The next day, our last full day, was sunday. We decided to go to the church across from the temple and after sacrament go to the visitors center to check things out. We talked to a sister missionary there for a while and found out that she speaks French and that they always try to have Sister missionary at the visitors center that speaks french or german because they have so many tour buses of people who speak that language come buy and want to see what the temple is all about. I thought that was pretty cool. After that we went to all of the church history sights that were around including the tabernacle, Brigham Young's Winter home, and Jacob Hamblin's home.  It was interesting to learn more about where the city got its name from and also a little bit of the history of the first settlers in the area. We then finished the night off at Texas Road House (the only place baby girl wanted to eat :P) and just relaxed at the pool and hotel room the rest of the night.




It was a very fun getaway, which we were so grateful to be able to go on! (Thanks family and especially mom for watching Sawyer even though you had back pain!) We loved every moment of it, but we did miss our little man and couldn't wait to see him again. Going on a vacation was seriously the best thing for us because we finally felt like going home and being a family again! 





Tuesday, July 29, 2014

There Are Ups... And There are Downs

It's that day. It's pretty much a living nightmare scratching, screaming, clawing, pinching, kicking, crying, hitting and wailing at you. So you put it in it's room, in the crib so it can't escape and shut the door. Then you find yourself in the closet, bathroom end of the hall or stairs crying. Crying hysterically because you don't know what to do and you have had it.


Lets face it, motherhood has so many joys and fun moments, but it also has the utmost worst moments of our lives as well. I have made a lot of mistakes in my life and I have had my share of trials, but sometimes I have to say some of the moments I have had with my child has brought me to my knees, or more like fetal position on the ground. If you say you don't have this problem in life then I am going to say one of three things to you. One, you are lying. Two, your child isn't real, its a doll, you should probably go get that checked (that or you don't have kids). Three, you must have it made in heaven, what are you doing because I want to go too?!

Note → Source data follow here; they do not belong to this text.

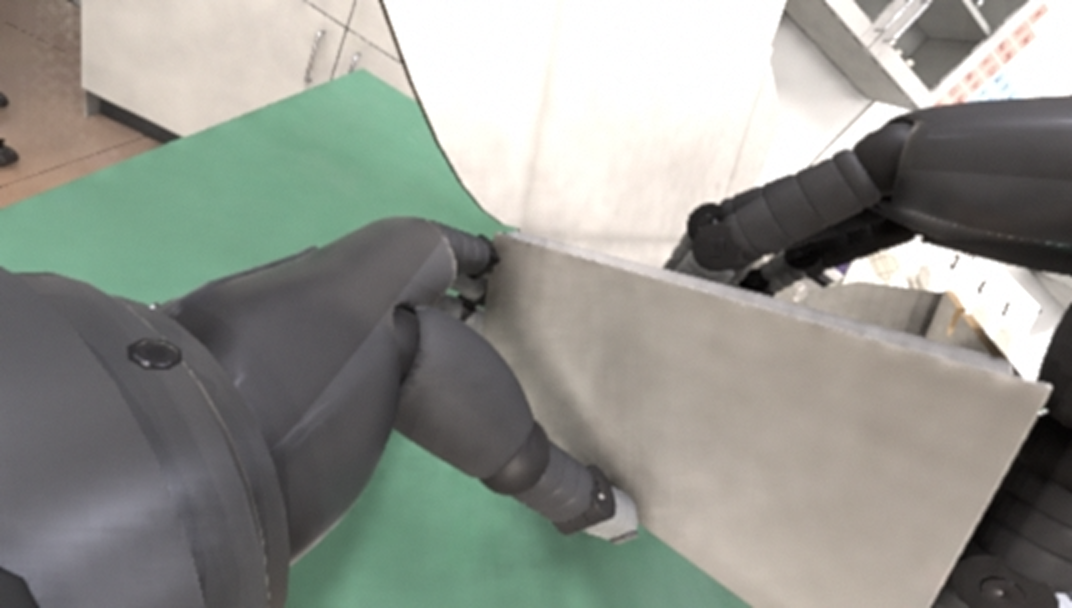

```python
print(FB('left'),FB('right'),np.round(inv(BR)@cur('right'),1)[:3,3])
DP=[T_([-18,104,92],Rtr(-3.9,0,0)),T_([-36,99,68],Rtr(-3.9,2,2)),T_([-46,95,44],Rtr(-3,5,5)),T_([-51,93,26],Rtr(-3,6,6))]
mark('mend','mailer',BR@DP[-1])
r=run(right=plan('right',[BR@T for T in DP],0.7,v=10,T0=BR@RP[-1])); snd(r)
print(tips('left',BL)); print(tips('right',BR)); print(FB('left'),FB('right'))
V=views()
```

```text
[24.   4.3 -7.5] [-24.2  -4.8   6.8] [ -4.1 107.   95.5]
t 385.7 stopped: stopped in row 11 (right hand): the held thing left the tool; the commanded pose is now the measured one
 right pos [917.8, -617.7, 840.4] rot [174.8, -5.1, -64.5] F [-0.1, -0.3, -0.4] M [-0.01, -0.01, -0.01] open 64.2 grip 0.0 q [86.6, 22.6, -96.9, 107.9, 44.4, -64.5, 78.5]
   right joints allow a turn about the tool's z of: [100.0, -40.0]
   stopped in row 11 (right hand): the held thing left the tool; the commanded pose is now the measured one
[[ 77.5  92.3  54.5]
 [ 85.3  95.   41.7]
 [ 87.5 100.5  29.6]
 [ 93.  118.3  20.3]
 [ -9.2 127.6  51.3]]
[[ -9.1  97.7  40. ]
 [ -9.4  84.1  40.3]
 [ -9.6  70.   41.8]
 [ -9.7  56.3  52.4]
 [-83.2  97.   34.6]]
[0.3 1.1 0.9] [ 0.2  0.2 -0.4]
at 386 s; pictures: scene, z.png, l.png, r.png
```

The last week or so has been a tough one for our family. Paul had to pull a lot of late nights because of a new product launch at work that they weren't quite prepared for, which has meant that I get to stay home alone, all day long, with Sawyer. Things were going pretty good, I was getting things done, I was cooking dinner and bringing it to Paul, I was keeping the house clean and Sawyer and I even had a little time to go to the pool. Then the dreaded downfall. It seems like when you are already having a hard enough time, things get harder. Its not like it wasn't already tough enough not having Paul around to help me with things but trying to do anything with Sawyer just seemed like an impossible task that day. Nothing was going right. Sawyer can sometimes be a stubborn and determined boy and if  his little body can't do exactly what he wants it to do he gets frustrated and throws a fit. I try to work through it, I try to calm him while trying to do what seems to be a billion other things at once. I'm on mommy-overload and my patients has run dry. It takes everything in me to not take my anger out and yell on the top of my lungs for him to stop it. I whisk him upstairs put him in the crib and shut the door. I feel like such a bad mom, I feel overwhelmed with everything that needs to get done and the fact that my child has almost broke me down to the mother I don't want to be.


I had to call Paul. He came home even though he had more to do at work and it was going to be a late night and he helped me. He got things together, cleaned up for me and took care of Sawyer all while I cried. I am so grateful for that man. I felt like I didn't have control of myself, I wanted to be a monster, and the feeling was so overwhelming I couldn't do anything else but sit and cry. My husband tells me all the time that I am too hard on myself, but it's so hard to feel fine with yourself when you give into anger or your impatience with life.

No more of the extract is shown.